Não foi tão difícil como podíamos pensar.
Porque, na verdade, não conhecíamos bem a esquerda, nem quanto lhe faltava sentido algum de humor e o sentido das responsabilidades, mais co-relativos e interdependentes um do outro do que se imagina.
Houve um tempo em que escrevíamos ambos para o mesmo semanário de direita, por alguns facciosos tomado mesmo como de extrema-direita.
Era frequente escrevermos cada um para seu lado, discutindo um com o outro como se fôssemos adversários, atacando um o que o outro defendia e vice-versa.
Para criar suspense… Para alimentar expectativas e alçapões.

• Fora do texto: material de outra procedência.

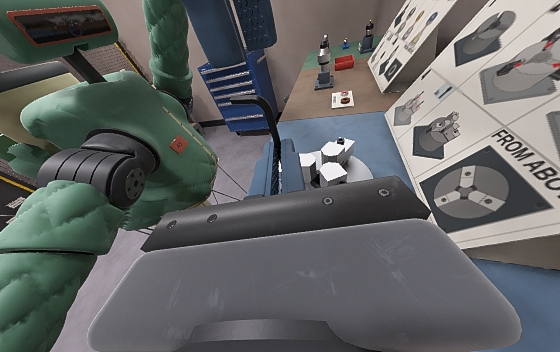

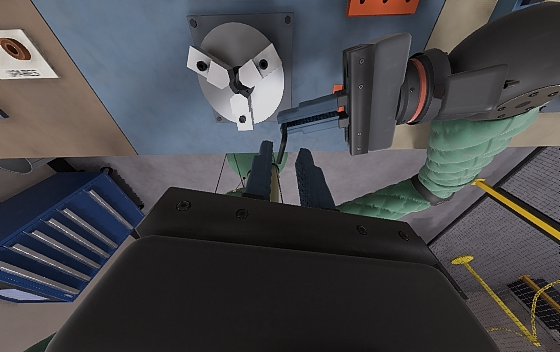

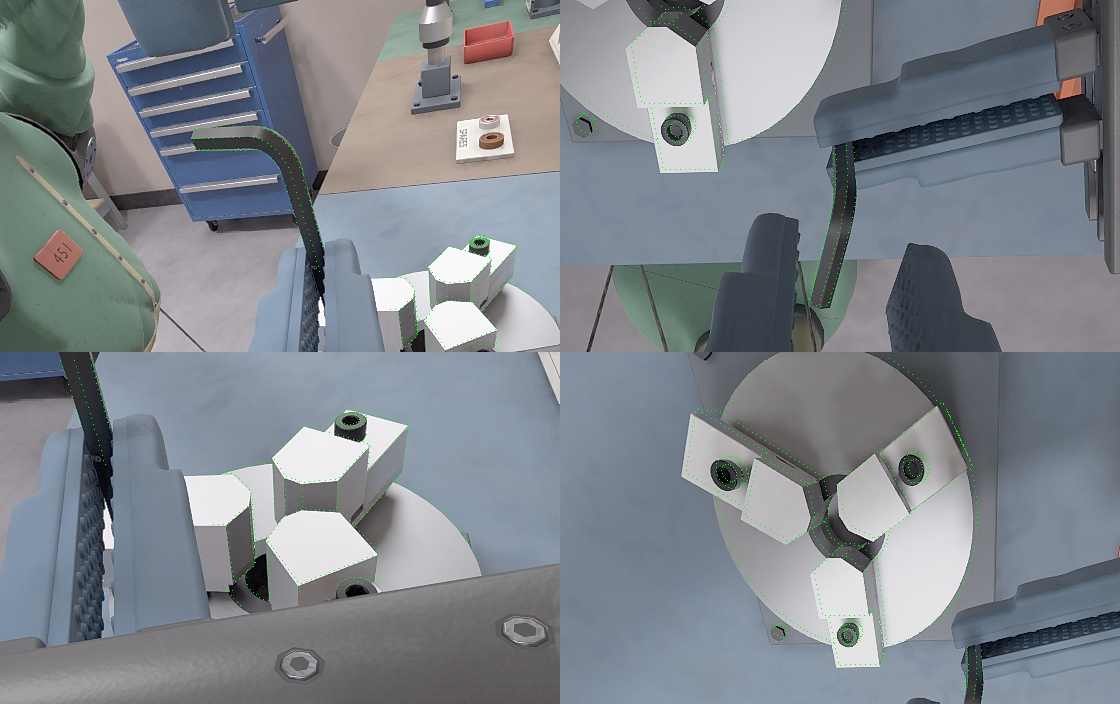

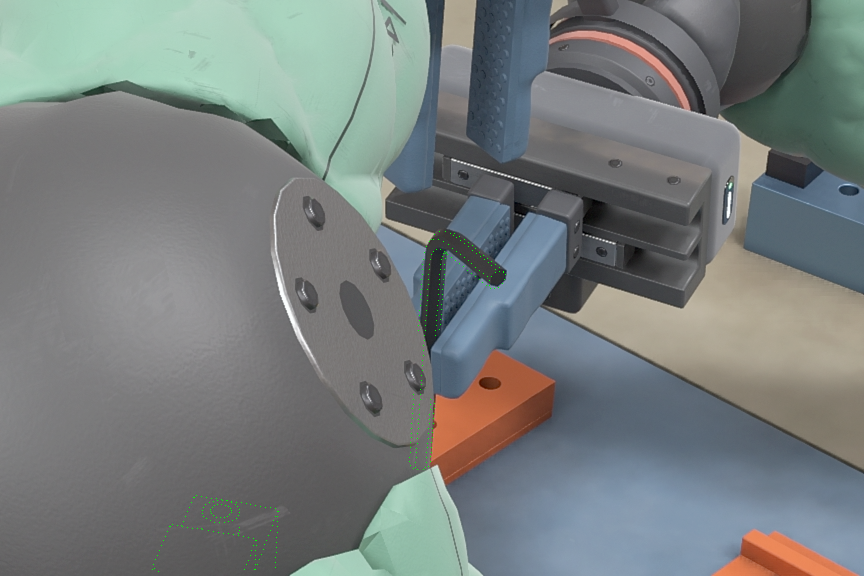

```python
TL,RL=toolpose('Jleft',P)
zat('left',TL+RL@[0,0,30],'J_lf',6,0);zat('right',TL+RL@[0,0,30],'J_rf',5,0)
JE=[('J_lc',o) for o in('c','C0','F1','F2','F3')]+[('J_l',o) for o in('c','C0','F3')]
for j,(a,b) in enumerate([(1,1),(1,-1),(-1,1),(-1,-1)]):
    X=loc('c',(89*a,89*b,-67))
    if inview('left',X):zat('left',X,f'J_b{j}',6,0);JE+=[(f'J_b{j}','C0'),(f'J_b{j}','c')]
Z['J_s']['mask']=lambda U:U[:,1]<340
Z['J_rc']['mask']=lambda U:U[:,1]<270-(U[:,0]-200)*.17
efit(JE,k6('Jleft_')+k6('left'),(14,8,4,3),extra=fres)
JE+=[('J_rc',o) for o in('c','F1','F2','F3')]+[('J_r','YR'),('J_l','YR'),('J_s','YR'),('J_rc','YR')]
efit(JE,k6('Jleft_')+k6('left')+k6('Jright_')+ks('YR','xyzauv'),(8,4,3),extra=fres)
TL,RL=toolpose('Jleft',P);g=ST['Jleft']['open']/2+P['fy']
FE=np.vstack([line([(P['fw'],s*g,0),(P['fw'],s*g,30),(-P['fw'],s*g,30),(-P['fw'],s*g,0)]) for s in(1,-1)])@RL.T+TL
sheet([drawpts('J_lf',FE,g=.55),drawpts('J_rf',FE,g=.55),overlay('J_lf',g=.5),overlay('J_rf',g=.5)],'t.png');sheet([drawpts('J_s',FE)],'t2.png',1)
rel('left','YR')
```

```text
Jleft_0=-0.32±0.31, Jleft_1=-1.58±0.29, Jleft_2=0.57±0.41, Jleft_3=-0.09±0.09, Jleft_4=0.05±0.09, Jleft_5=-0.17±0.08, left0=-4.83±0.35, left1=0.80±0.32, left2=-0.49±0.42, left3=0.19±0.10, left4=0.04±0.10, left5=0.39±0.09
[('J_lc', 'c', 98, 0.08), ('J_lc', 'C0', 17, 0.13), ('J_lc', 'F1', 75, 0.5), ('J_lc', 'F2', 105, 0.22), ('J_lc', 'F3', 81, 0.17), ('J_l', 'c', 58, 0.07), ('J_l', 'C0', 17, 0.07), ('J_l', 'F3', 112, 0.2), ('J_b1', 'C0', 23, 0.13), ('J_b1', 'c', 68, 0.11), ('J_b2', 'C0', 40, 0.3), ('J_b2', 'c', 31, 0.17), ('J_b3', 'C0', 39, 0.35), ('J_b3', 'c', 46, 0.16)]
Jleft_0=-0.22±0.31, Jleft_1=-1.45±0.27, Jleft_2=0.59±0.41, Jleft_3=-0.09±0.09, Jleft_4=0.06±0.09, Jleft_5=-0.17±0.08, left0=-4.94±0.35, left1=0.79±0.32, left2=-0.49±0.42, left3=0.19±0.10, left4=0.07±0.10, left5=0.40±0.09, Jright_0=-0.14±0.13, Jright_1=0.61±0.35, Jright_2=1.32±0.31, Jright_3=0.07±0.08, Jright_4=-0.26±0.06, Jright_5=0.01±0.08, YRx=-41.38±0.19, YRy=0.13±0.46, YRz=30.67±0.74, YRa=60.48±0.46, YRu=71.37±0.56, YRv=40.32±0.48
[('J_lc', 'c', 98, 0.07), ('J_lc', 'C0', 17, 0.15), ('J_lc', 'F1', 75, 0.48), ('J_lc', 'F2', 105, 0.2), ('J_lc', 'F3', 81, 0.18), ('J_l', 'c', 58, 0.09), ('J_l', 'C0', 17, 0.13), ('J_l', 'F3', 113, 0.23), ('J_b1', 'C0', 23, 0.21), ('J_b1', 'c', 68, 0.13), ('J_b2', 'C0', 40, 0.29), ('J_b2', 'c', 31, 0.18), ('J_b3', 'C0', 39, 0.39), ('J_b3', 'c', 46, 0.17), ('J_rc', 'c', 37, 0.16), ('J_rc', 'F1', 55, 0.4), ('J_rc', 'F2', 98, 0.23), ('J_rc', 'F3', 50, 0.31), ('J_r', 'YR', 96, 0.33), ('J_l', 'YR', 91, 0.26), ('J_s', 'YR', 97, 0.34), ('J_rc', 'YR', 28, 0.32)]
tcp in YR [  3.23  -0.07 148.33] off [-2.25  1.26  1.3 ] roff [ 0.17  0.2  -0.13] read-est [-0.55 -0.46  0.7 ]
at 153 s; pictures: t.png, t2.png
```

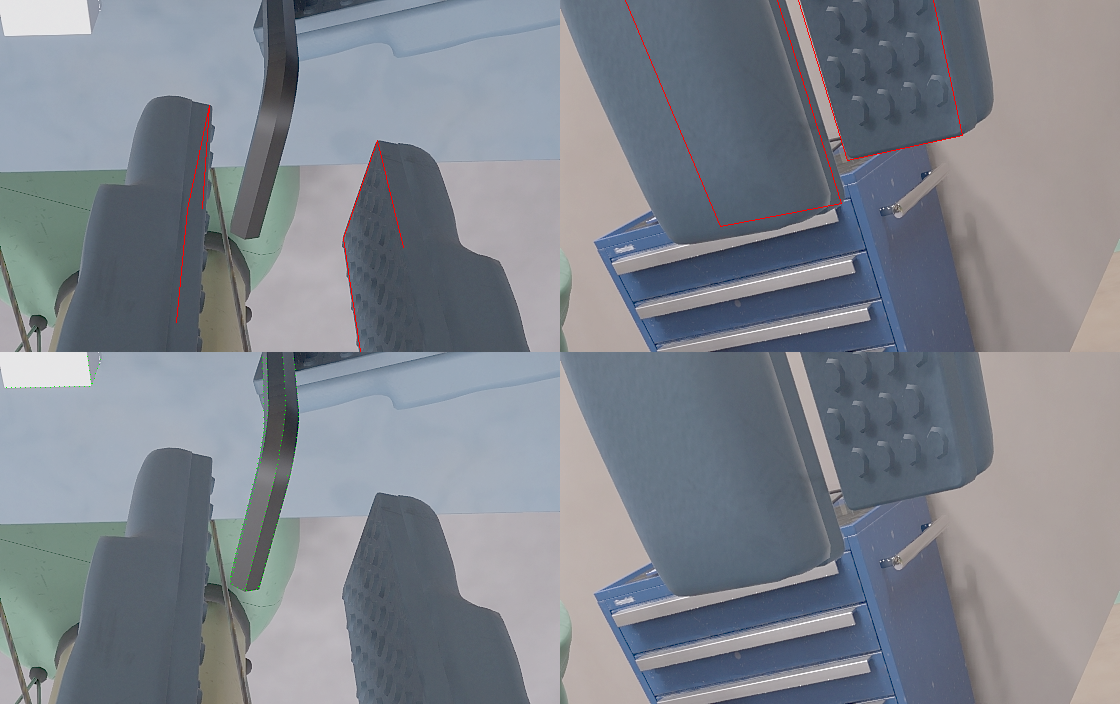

Deliciosas simulações nos permitimos!
Mas acreditávamos que a censura não nos tocaria, tão obviamente conforme aos interesses do regime era o que escrevíamos que, chegámos a pensar, até a esquerda podia responder aos nossos desafios que, mesmo espalhando os seus dislates, estava a servir connosco o regime contra que se batia.
Digamos que a censura – ou quem nela mandava – acharia interesse às nossas teses e para lhes dar mais verosimilhança deixaria passar o contraditório esquerdista.
Acreditávamos que o guarda-chuva que fornecíamos assim à esquerda acabaria por beneficiar-nos, ao mesmo tempo que a desmascarávamos.
Queríamos pôr a censura a permitir-nos o gozo de assistirmos ás cambalhotas dos censurados para fazerem passar na Imprensa as teses fracturantes com que a censura mais embirrasse.
Tínhamos, por isso, decidido fazer o contrário: dávamos nós a cambalhotas e obrigávamos os “esquerdas” a perder a transmontana com as nossas mais imprevisíveis piruetas. Talvez o melhor de tudo tenha sido o que recordo a seguir.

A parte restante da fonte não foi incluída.